Bachelor 1ère année, 2012 / Atelier ALICE, Prof. Guillaume Othenin-Girard / Programme : Construire un espace d’après un texte des Villes invisibles, Italo Calvino, 1974
« A partir de là, après sept jours et sept nuits, l’homme arrive à Zobéide, ville blanche, bien exposée à la lune, avec des rues qui tournent sur elles-mêmes comme les fils d’une pelote. Voici ce qu’on raconte à propos de sa fondation : des hommes de diverses nations firent un rêve semblable, ils virent une femme courir en pleine nuit dans une ville inconnue, ils la virent de dos, avec ses cheveux longs, et elle était nue. Ils rêvèrent qu’ils la suivaient. A la fin, chacun la perdit. Ayant rêvé, ils partirent à la recherche de la ville, ils ne la trouvèrent pas mais ils se retrouvèrent ensemble ; ils décidèrent de construire une ville comme dans leur rêve. Dans la disposition des rues, chacun reconstitua l’itinéraire de sa poursuite ; à l’endroit où il avait perdu les traces de la fugitive, il ordonna l’espace et les murs autrement que dans le rêve, de telle sorte qu’elle ne puisse plus s’échapper.
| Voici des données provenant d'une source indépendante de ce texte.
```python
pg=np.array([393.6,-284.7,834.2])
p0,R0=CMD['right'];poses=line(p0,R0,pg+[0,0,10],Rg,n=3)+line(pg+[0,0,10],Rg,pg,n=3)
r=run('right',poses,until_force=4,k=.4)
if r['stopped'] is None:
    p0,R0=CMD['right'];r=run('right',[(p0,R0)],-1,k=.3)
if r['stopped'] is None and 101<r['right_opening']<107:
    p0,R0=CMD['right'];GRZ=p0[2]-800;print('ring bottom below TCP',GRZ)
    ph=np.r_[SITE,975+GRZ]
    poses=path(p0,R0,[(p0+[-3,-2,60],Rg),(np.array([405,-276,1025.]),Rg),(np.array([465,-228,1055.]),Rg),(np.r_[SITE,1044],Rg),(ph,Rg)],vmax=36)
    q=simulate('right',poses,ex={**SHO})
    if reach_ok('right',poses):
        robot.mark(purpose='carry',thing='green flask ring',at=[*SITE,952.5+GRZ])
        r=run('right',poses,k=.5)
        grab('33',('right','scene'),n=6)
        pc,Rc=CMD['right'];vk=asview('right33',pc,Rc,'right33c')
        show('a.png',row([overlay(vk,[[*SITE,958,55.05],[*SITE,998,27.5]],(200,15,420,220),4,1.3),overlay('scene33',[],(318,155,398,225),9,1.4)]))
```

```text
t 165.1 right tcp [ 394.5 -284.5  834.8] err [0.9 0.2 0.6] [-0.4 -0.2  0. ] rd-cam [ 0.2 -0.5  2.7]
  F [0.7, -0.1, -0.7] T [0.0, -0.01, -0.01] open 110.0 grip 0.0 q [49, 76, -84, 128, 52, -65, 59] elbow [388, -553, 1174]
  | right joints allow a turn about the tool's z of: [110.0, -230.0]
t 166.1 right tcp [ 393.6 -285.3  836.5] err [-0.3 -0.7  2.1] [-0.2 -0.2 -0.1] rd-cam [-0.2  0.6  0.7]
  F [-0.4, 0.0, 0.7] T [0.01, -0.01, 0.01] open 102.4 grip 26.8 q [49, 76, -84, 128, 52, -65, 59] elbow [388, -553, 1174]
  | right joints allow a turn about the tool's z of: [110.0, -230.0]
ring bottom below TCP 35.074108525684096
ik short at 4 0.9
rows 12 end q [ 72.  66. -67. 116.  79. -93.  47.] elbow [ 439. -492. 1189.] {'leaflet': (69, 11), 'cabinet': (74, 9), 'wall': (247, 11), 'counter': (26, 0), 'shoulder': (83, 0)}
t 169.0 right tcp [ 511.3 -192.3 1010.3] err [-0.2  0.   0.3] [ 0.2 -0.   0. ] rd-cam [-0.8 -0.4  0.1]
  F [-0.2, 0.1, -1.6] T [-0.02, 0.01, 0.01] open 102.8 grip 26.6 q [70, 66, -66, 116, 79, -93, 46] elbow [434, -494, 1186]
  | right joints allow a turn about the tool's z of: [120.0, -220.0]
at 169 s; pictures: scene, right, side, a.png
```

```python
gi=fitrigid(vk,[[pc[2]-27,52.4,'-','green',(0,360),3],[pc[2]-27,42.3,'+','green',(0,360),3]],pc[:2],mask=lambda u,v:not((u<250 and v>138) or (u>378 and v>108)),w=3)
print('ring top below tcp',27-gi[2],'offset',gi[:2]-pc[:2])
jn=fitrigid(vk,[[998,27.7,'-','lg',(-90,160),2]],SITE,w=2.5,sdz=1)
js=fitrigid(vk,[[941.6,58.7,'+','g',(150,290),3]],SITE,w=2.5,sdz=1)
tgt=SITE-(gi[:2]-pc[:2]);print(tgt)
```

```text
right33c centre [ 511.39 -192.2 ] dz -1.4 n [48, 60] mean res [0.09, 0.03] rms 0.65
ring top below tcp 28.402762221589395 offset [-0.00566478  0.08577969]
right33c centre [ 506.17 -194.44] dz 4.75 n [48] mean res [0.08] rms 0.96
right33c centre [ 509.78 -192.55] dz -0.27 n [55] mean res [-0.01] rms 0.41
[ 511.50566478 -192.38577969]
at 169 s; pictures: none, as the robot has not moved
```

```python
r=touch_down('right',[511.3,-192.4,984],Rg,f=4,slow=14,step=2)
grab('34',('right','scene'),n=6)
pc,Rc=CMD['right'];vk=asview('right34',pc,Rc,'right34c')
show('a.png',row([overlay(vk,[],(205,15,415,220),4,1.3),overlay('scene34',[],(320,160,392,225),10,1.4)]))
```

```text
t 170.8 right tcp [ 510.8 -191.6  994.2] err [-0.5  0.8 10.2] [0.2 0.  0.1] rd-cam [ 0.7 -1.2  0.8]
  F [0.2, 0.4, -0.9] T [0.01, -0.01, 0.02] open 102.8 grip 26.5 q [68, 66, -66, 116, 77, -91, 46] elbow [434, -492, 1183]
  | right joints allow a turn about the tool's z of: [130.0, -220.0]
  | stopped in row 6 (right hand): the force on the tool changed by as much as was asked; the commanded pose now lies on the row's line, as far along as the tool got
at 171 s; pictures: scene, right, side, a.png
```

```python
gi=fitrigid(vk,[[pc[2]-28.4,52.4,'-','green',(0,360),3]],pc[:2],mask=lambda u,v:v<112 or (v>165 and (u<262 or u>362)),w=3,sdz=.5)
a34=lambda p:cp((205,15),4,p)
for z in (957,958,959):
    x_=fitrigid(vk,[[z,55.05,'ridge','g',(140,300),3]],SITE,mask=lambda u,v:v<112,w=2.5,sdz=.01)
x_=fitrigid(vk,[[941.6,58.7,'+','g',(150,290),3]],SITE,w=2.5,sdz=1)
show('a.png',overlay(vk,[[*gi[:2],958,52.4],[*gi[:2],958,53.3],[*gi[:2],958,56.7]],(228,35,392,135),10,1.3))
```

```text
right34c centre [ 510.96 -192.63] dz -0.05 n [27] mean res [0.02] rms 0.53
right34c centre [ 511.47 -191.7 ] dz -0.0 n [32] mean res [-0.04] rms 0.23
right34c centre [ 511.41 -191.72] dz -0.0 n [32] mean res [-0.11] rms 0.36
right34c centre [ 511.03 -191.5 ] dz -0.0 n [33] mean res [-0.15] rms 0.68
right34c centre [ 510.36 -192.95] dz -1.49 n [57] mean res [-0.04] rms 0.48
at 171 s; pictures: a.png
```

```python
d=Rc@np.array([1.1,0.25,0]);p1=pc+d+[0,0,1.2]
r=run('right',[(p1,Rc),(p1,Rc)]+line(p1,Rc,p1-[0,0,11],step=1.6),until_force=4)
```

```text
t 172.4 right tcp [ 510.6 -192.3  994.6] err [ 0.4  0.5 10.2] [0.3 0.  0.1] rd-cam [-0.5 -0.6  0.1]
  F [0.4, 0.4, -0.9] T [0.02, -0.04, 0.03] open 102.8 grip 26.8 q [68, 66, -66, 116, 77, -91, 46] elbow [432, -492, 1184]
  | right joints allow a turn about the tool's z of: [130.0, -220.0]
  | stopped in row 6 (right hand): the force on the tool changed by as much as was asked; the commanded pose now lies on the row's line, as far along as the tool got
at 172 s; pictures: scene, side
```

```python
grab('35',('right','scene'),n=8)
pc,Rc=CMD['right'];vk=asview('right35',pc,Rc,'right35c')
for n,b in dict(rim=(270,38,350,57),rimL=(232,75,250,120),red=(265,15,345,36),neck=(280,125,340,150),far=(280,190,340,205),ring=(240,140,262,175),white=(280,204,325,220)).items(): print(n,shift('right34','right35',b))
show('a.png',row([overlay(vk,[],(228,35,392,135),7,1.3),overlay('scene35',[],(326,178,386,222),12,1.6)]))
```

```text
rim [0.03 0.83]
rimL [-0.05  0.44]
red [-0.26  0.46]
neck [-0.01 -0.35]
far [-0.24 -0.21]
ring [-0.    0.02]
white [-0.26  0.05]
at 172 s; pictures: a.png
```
Ce qui donna la ville de Zobéide où ils s’établirent dans l’attente qu’une nuit se répétât la scène. Aucun d’eux, ni en rêve, ni à l’état de veille, ne revit jamais la femme. Les rues de la ville étaient celles par lesquelles ils allaient au travail tous les jours, sans plus aucune relation avec la poursuite du rêve. Qui du reste était déjà et depuis longtemps oublié.
– Extrait des Villes invisibles, les villes et le désir, p.57, Editions du Seuil, 1974, Italo Calvino
Après avoir lu plusieurs fois le texte des villes, j’ai pensé que je pourrais en faire ressortir un élément fort : c’est le contraste entre les hommes qui recherchent cette femme et la femme elle-même. Les deux sont complémentaires et opposés à la fois, ils ont besoin l’un de l’autre pour exister. La structure extérieure fonctionne comme la construction des hommes qui tentent de contrôler les mouvements de la femme pour la capturer. C’est ce que nous voyons : la vraie ville, une structure qui tient les murs. A l’opposé, l’intérieur représente ce que les hommes ne peuvent contrôler, leur rêve, l’esprit de la femme : un espace qui ondule et vacille, qui peut disparaître et leur échapper à chaque instant.